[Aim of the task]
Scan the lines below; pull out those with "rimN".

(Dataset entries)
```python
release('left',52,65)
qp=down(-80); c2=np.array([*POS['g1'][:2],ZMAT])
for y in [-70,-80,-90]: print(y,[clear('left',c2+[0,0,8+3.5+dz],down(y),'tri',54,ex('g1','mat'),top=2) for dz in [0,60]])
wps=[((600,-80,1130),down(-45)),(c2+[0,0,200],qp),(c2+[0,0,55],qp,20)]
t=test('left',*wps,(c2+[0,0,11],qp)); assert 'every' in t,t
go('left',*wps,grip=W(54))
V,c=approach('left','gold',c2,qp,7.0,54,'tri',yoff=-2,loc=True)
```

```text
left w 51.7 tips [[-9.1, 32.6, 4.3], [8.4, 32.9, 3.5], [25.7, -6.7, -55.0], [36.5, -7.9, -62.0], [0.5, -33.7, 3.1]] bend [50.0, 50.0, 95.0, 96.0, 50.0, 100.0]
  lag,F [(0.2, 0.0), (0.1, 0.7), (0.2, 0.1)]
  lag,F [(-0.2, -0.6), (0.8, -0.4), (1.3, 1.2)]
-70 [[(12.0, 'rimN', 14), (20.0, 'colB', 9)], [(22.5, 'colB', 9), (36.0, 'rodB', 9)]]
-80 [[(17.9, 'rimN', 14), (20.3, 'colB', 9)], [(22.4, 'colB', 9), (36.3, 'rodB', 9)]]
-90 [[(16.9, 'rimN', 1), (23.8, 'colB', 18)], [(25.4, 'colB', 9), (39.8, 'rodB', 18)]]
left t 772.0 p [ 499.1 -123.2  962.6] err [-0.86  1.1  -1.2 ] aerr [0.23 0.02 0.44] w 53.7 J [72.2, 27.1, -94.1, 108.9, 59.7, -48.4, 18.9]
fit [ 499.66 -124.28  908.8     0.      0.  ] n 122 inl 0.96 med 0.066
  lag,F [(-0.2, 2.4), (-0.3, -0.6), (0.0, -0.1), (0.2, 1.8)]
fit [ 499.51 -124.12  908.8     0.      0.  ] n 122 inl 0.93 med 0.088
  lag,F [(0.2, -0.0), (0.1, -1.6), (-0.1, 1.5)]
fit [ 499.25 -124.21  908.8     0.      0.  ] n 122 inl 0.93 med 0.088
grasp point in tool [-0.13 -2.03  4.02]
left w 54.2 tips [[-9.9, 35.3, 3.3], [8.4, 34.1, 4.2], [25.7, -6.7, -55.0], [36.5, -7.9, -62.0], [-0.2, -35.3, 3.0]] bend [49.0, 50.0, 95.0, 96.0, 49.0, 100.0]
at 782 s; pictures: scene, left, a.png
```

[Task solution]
-70 [[(12.0, 'rimN', 14), (20.0, 'colB', 9)], [(22.5, 'colB', 9), (36.0, 'rodB', 9)]]
-80 [[(17.9, 'rimN', 14), (20.3, 'colB', 9)], [(22.4, 'colB', 9), (36.3, 'rodB', 9)]]
-90 [[(16.9, 'rimN', 1), (23.8, 'colB', 18)], [(25.4, 'colB', 9), (39.8, 'rodB', 18)]]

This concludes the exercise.